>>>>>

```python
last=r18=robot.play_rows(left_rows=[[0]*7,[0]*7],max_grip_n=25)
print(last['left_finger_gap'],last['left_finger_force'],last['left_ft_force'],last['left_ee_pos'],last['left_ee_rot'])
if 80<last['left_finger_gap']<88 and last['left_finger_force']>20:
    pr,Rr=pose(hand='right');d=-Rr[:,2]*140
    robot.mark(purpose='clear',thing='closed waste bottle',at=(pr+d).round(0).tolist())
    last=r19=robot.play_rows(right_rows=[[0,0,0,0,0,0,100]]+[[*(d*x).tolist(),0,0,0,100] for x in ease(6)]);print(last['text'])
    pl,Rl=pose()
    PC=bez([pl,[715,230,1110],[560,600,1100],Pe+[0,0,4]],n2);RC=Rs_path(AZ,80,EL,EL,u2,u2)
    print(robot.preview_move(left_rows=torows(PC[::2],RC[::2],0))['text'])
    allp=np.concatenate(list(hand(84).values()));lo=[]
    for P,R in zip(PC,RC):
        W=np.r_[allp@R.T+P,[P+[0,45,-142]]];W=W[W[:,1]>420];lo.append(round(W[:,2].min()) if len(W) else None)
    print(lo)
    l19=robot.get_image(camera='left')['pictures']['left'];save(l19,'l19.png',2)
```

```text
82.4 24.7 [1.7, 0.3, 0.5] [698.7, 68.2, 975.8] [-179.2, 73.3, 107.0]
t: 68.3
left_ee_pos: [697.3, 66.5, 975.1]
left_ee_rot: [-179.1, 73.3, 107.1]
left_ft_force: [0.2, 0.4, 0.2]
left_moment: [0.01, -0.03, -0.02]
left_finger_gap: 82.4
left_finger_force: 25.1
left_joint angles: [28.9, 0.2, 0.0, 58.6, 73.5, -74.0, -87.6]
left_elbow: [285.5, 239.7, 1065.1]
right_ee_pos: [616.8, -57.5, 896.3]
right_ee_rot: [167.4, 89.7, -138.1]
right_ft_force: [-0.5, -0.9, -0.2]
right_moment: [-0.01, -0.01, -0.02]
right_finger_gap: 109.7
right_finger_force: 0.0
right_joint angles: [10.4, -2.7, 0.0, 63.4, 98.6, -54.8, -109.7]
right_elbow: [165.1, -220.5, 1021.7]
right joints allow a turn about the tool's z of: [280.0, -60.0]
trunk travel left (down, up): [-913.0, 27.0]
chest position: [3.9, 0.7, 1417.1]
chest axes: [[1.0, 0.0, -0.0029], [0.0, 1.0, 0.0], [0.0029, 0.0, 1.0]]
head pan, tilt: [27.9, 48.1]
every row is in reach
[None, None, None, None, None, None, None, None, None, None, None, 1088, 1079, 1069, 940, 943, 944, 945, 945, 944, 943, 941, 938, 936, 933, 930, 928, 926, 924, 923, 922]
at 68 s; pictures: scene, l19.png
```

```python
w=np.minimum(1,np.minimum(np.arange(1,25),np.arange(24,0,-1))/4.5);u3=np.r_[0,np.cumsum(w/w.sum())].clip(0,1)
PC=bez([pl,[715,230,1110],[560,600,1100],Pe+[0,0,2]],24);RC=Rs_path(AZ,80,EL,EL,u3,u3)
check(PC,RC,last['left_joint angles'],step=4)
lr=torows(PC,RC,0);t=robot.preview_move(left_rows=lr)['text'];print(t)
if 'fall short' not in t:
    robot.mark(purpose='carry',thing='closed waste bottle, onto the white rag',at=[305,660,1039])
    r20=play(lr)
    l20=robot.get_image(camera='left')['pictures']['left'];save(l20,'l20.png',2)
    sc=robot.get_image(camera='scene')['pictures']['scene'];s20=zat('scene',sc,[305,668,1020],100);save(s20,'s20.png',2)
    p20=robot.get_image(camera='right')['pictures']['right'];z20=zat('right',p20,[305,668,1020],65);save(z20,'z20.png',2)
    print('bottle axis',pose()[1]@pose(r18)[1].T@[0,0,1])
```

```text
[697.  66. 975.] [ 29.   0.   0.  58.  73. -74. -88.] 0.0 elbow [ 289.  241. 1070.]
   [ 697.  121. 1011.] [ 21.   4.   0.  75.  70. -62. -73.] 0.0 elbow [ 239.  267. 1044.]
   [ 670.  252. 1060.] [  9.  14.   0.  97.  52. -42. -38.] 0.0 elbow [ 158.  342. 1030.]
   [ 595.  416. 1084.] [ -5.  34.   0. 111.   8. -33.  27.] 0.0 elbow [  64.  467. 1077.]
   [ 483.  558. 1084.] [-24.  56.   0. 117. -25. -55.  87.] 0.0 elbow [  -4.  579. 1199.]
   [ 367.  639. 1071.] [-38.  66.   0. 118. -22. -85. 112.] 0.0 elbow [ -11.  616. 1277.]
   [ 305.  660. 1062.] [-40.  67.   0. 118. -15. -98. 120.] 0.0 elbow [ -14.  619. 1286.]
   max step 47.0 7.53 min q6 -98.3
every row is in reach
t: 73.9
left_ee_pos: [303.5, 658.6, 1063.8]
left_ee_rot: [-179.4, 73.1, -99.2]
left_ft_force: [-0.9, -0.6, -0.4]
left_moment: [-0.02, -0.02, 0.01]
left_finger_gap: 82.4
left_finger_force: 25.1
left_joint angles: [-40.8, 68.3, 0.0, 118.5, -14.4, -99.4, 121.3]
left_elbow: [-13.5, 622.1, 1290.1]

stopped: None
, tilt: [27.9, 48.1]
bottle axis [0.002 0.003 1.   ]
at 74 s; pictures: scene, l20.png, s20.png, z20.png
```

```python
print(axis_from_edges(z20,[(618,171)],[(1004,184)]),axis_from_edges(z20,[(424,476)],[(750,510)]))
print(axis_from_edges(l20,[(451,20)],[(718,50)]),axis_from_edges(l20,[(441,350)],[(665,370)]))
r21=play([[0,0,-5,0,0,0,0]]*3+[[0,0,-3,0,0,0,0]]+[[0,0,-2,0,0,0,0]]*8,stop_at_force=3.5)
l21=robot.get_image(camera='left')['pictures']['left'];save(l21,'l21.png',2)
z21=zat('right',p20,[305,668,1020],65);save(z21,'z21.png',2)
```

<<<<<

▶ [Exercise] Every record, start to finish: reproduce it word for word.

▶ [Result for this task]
```python
last=r18=robot.play_rows(left_rows=[[0]*7,[0]*7],max_grip_n=25)
print(last['left_finger_gap'],last['left_finger_force'],last['left_ft_force'],last['left_ee_pos'],last['left_ee_rot'])
if 80<last['left_finger_gap']<88 and last['left_finger_force']>20:
    pr,Rr=pose(hand='right');d=-Rr[:,2]*140
    robot.mark(purpose='clear',thing='closed waste bottle',at=(pr+d).round(0).tolist())
    last=r19=robot.play_rows(right_rows=[[0,0,0,0,0,0,100]]+[[*(d*x).tolist(),0,0,0,100] for x in ease(6)]);print(last['text'])
    pl,Rl=pose()
    PC=bez([pl,[715,230,1110],[560,600,1100],Pe+[0,0,4]],n2);RC=Rs_path(AZ,80,EL,EL,u2,u2)
    print(robot.preview_move(left_rows=torows(PC[::2],RC[::2],0))['text'])
    allp=np.concatenate(list(hand(84).values()));lo=[]
    for P,R in zip(PC,RC):
        W=np.r_[allp@R.T+P,[P+[0,45,-142]]];W=W[W[:,1]>420];lo.append(round(W[:,2].min()) if len(W) else None)
    print(lo)
    l19=robot.get_image(camera='left')['pictures']['left'];save(l19,'l19.png',2)
```

```text
82.4 24.7 [1.7, 0.3, 0.5] [698.7, 68.2, 975.8] [-179.2, 73.3, 107.0]
t: 68.3
left_ee_pos: [697.3, 66.5, 975.1]
left_ee_rot: [-179.1, 73.3, 107.1]
left_ft_force: [0.2, 0.4, 0.2]
left_moment: [0.01, -0.03, -0.02]
left_finger_gap: 82.4
left_finger_force: 25.1
left_joint angles: [28.9, 0.2, 0.0, 58.6, 73.5, -74.0, -87.6]
left_elbow: [285.5, 239.7, 1065.1]
right_ee_pos: [616.8, -57.5, 896.3]
right_ee_rot: [167.4, 89.7, -138.1]
right_ft_force: [-0.5, -0.9, -0.2]
right_moment: [-0.01, -0.01, -0.02]
right_finger_gap: 109.7
right_finger_force: 0.0
right_joint angles: [10.4, -2.7, 0.0, 63.4, 98.6, -54.8, -109.7]
right_elbow: [165.1, -220.5, 1021.7]
right joints allow a turn about the tool's z of: [280.0, -60.0]
trunk travel left (down, up): [-913.0, 27.0]
chest position: [3.9, 0.7, 1417.1]
chest axes: [[1.0, 0.0, -0.0029], [0.0, 1.0, 0.0], [0.0029, 0.0, 1.0]]
head pan, tilt: [27.9, 48.1]
every row is in reach
[None, None, None, None, None, None, None, None, None, None, None, 1088, 1079, 1069, 940, 943, 944, 945, 945, 944, 943, 941, 938, 936, 933, 930, 928, 926, 924, 923, 922]
at 68 s; pictures: scene, l19.png
```

```python
w=np.minimum(1,np.minimum(np.arange(1,25),np.arange(24,0,-1))/4.5);u3=np.r_[0,np.cumsum(w/w.sum())].clip(0,1)
PC=bez([pl,[715,230,1110],[560,600,1100],Pe+[0,0,2]],24);RC=Rs_path(AZ,80,EL,EL,u3,u3)
check(PC,RC,last['left_joint angles'],step=4)
lr=torows(PC,RC,0);t=robot.preview_move(left_rows=lr)['text'];print(t)
if 'fall short' not in t:
    robot.mark(purpose='carry',thing='closed waste bottle, onto the white rag',at=[305,660,1039])
    r20=play(lr)
    l20=robot.get_image(camera='left')['pictures']['left'];save(l20,'l20.png',2)
    sc=robot.get_image(camera='scene')['pictures']['scene'];s20=zat('scene',sc,[305,668,1020],100);save(s20,'s20.png',2)
    p20=robot.get_image(camera='right')['pictures']['right'];z20=zat('right',p20,[305,668,1020],65);save(z20,'z20.png',2)
    print('bottle axis',pose()[1]@pose(r18)[1].T@[0,0,1])
```

```text
[697.  66. 975.] [ 29.   0.   0.  58.  73. -74. -88.] 0.0 elbow [ 289.  241. 1070.]
   [ 697.  121. 1011.] [ 21.   4.   0.  75.  70. -62. -73.] 0.0 elbow [ 239.  267. 1044.]
   [ 670.  252. 1060.] [  9.  14.   0.  97.  52. -42. -38.] 0.0 elbow [ 158.  342. 1030.]
   [ 595.  416. 1084.] [ -5.  34.   0. 111.   8. -33.  27.] 0.0 elbow [  64.  467. 1077.]
   [ 483.  558. 1084.] [-24.  56.   0. 117. -25. -55.  87.] 0.0 elbow [  -4.  579. 1199.]
   [ 367.  639. 1071.] [-38.  66.   0. 118. -22. -85. 112.] 0.0 elbow [ -11.  616. 1277.]
   [ 305.  660. 1062.] [-40.  67.   0. 118. -15. -98. 120.] 0.0 elbow [ -14.  619. 1286.]
   max step 47.0 7.53 min q6 -98.3
every row is in reach
t: 73.9
left_ee_pos: [303.5, 658.6, 1063.8]
left_ee_rot: [-179.4, 73.1, -99.2]
left_ft_force: [-0.9, -0.6, -0.4]
left_moment: [-0.02, -0.02, 0.01]
left_finger_gap: 82.4
left_finger_force: 25.1
left_joint angles: [-40.8, 68.3, 0.0, 118.5, -14.4, -99.4, 121.3]
left_elbow: [-13.5, 622.1, 1290.1]

stopped: None
, tilt: [27.9, 48.1]
bottle axis [0.002 0.003 1.   ]
at 74 s; pictures: scene, l20.png, s20.png, z20.png
```

```python
print(axis_from_edges(z20,[(618,171)],[(1004,184)]),axis_from_edges(z20,[(424,476)],[(750,510)]))
print(axis_from_edges(l20,[(451,20)],[(718,50)]),axis_from_edges(l20,[(441,350)],[(665,370)]))
r21=play([[0,0,-5,0,0,0,0]]*3+[[0,0,-3,0,0,0,0]]+[[0,0,-2,0,0,0,0]]*8,stop_at_force=3.5)
l21=robot.get_image(camera='left')['pictures']['left'];save(l21,'l21.png',2)
z21=zat('right',p20,[305,668,1020],65);save(z21,'z21.png',2)
```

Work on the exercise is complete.